Cai Fei, Wei Yuehua, Kirchhofer Daniel, Chang Andrew, Zhang Yingnan
Departments of Biological Chemistry, Genentech, Inc., South San Francisco, California, United States of America.
DeepSeq.AI, Inc., San Francisco, California United States of America.
PLoS Comput Biol. 2024 Nov 18;20(11):e1012609. doi: 10.1371/journal.pcbi.1012609. eCollection 2024 Nov.

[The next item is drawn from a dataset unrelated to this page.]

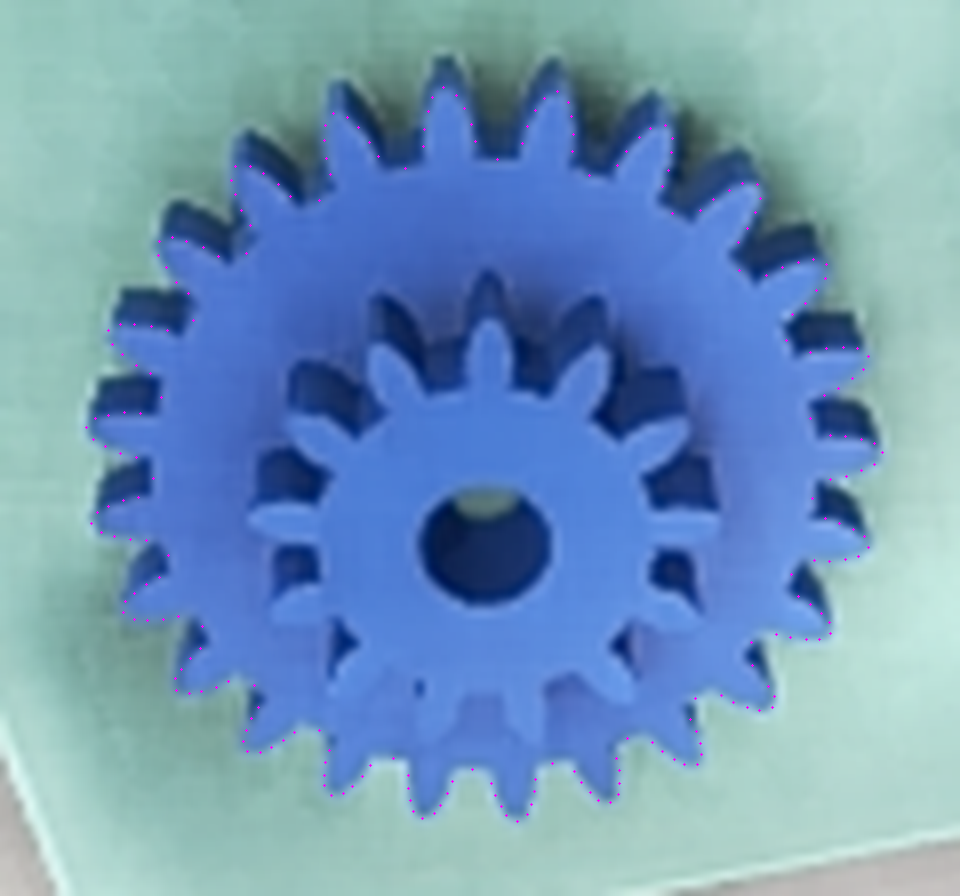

Peptides are an emerging modality for developing therapeutics that can either agonize or antagonize cellular pathways associated with disease, yet peptides often suffer from poor chemical and physical stability, which limits their potential. However, naturally occurring disulfide-constrained peptides (DCPs) and de novo designed Hyperstable Constrained Peptides (HCPs) exhibiting highly stable and drug-like scaffolds, making them attractive therapeutic modalities. Previously, we established a robust platform for discovering peptide therapeutics by utilizing multiple DCPs as scaffolds. However, we realized that those libraries could be further improved by considering the foldability of peptide scaffolds for library design. We hypothesized that specific sequence patterns within the peptide scaffolds played a crucial role in spontaneous folding into a stable topology, and thus, these sequences should not be subject to randomization in the original library design. Therefore, we developed a method for designing highly diverse DCP libraries while preserving the inherent foldability of each scaffold. To achieve this, we first generated a large-scale dataset from yeast surface display (YSD) combined with shotgun alanine scan experiments to train a machine-learning (ML) model based on techniques used for natural language understanding. Then we validated the ML model with experiments, showing that it is able to not only predict the foldability of peptides with high accuracy across a broad range of sequences but also pinpoint residues critical for foldability. Using the insights gained from the alanine scanning experiment as well as prediction model, we designed a new peptide library based on a de novo-designed HCP, which was optimized for enhanced folding efficiency. Subsequent panning trials using this library yielded promising hits having good folding properties. In summary, this work advances peptide or small protein domain library design practices. These findings could pave the way for the efficient development of peptide-based therapeutics in the future.
肽是一种新兴的治疗药物开发模式,它可以激活或拮抗与疾病相关的细胞通路,然而肽往往具有较差的化学和物理稳定性,这限制了它们的潜力。然而,天然存在的二硫键约束肽(DCP)和从头设计的超稳定约束肽(HCP)具有高度稳定且类似药物的支架结构,使其成为有吸引力的治疗模式。此前,我们利用多种DCP作为支架建立了一个强大的肽治疗药物发现平台。然而,我们意识到,通过在文库设计中考虑肽支架的可折叠性,这些文库可以得到进一步改进。我们假设肽支架内的特定序列模式在自发折叠成稳定拓扑结构中起着关键作用,因此,这些序列在原始文库设计中不应被随机化。因此,我们开发了一种在保留每个支架固有可折叠性的同时设计高度多样化DCP文库的方法。为了实现这一点,我们首先从酵母表面展示(YSD)结合鸟枪法丙氨酸扫描实验生成了一个大规模数据集,以基于用于自然语言理解的技术训练机器学习(ML)模型。然后我们通过实验验证了ML模型,表明它不仅能够在广泛的序列范围内高精度地预测肽的可折叠性,还能确定对可折叠性至关重要的残基。利用从丙氨酸扫描实验以及预测模型中获得的见解,我们基于一种从头设计的HCP设计了一个新的肽文库,该文库针对提高折叠效率进行了优化。随后使用该文库进行的淘选试验产生了具有良好折叠特性的有前景的命中序列。总之,这项工作推进了肽或小蛋白质结构域文库的设计实践。这些发现可能为未来基于肽的治疗药物的高效开发铺平道路。